Perhaps, perhaps. If your ambition and drive is so delicate the presence of a net derails it, then it wasn’t that strong in the first place. Are you a better cyclist sans helmet, too? 


Because a strategically placed net might just save your life. Even the spandex-wearing circus freaks, holding poles and walking on tiptoes rarely if ever traipse across without a safety net. They know that one wrong move and it’s into the elephant dung they go – or worse. The clowns and dancing bears below are glad to have the net, since they depend on it as well. 


We’re not all acrobats. We don’t all understand acrobatics. Even professional contortionists and pretzel lovers put a premium on safety during live performances. Yet we’re made to believe that the president of a startup is immune from contingency plans. Don’t believe it. 


Ever try fishing without a net? I’m not talking about the solo fisherman, resting his eyes on a rowboat, hoping for a bite or two before the mosquitos turn the tables on him. No, this is in regards to the career fisherman, the nautical fella whose living depends on each catch. Imagine if instead of a net they had to use a spear or, God forbid, their clammy hands. Fish are slippery little fiends and pretty good swimmers. You think Phelps knows his way around water? He’s nothing compared to those who live in it full-time. At the end of the day, Olympic swimmers are still land mammals moonlighting in liquid for prestige and profit. 
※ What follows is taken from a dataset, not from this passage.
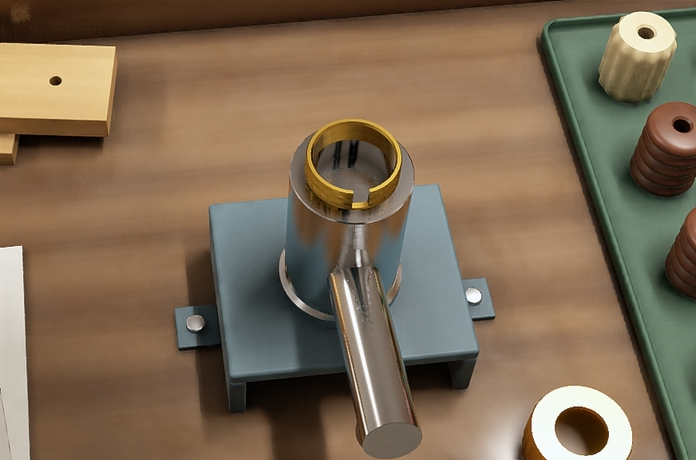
Maybe you’re trawling and trolling, picking up shells, tossing back the broken ones, the smelly ones, the ones that don’t sit right. Imagine looking for bivalves with galoshes but no net. It can’t be done. 


Not having a fallback is a nice thought. But where does it get you in the end? Picking yourself off the pavement is easier the lower you are to the ground. And getting crushed is supposed to happen at the end of your career, not the beginning.